Cylinder with an attached flap test case. Pressure and velocity contours of the FSI3 benchmark. (a) FSI3: pressure contours; (b) FSI3: velocity field

Table 1 shows the averaged iteration numbers for the manifold mapping algorithm and also for the Anderson mixing method and ML-IQN-ILS. Reuse of information from previous time steps is considered in order to accelerate the convergence of the different coupling schemes. Sequential execution (S) of the fluid and structure solvers is compared with the parallel case (P).
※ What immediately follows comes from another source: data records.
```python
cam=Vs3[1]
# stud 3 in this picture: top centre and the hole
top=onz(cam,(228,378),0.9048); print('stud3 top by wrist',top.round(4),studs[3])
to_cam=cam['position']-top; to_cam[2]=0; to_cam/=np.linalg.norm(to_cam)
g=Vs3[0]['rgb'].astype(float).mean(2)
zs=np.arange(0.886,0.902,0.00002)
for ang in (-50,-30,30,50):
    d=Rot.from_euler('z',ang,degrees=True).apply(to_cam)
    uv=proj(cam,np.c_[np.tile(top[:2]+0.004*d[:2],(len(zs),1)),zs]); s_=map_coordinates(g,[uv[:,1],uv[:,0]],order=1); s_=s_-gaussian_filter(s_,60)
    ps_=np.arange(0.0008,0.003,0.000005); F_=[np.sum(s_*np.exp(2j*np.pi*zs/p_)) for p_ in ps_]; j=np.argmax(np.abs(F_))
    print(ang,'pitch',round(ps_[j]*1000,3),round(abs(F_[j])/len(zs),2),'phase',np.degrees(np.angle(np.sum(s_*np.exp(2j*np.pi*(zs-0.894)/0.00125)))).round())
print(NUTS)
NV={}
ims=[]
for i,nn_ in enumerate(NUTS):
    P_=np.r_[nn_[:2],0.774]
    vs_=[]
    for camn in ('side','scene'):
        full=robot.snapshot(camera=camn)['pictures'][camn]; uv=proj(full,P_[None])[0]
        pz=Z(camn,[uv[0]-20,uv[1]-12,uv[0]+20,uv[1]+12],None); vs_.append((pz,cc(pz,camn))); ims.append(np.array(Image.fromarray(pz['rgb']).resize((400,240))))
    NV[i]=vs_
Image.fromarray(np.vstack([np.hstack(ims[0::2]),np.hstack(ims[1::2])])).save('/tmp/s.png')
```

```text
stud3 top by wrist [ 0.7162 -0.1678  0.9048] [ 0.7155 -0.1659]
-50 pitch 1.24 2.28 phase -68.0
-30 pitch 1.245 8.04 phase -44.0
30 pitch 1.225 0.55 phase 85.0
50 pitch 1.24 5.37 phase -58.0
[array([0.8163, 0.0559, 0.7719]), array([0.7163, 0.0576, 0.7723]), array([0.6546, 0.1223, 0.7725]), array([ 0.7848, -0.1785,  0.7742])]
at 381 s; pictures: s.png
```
Table 1 Two dimensional flow over a fixed cylinder with an attached flexible flap FSI3. The influence of the reuse of information from previous time steps is studied for different coupling algorithms for the fluid-structure interaction problem. Manifold mapping (MM) is compared with the Anderson mixing method, and ML-IQN-ILS. Two different cases are considered, the flow and the structure solver are executed sequentially (S) or in parallel (P). The iteration numbers are averaged over the complete simulation

In case the sequentially coupled manifold mapping technique (S-MM) is used and information from previous time steps is not included, approximately 5.7 fine model iterations are performed at every time step. The Anderson mixing method uses almost twice as many iterations per time step (11.6). With reuse of information from previous time steps, the least number of fine model iterations is 3.1 for the Anderson mixing method. However, this number increases in case information from more than 8 time steps is included. For the manifold mapping algorithm, the number of fine model iterations does not increase in case information from a large number of time steps is taken into account.

In case the fluid and the structure solver are executed in parallel, the number of fine model iterations increases to 11.2 for the manifold mapping technique. However, the Anderson mixing method uses 26.3 iterations per time step. In case information from previous time steps is reused by the different coupling algorithms, the number of fine model iterations decreases significantly. Again, it is important to not include information from a large number of time steps for the Anderson mixing method, since the number of iterations increases from 5.7 (8 or 16 time steps reused) to 8.1 (24 time steps reused). For the manifold mapping algorithm, an increase in fine model iterations is not observed in case the information from an increasing number of time steps is reused.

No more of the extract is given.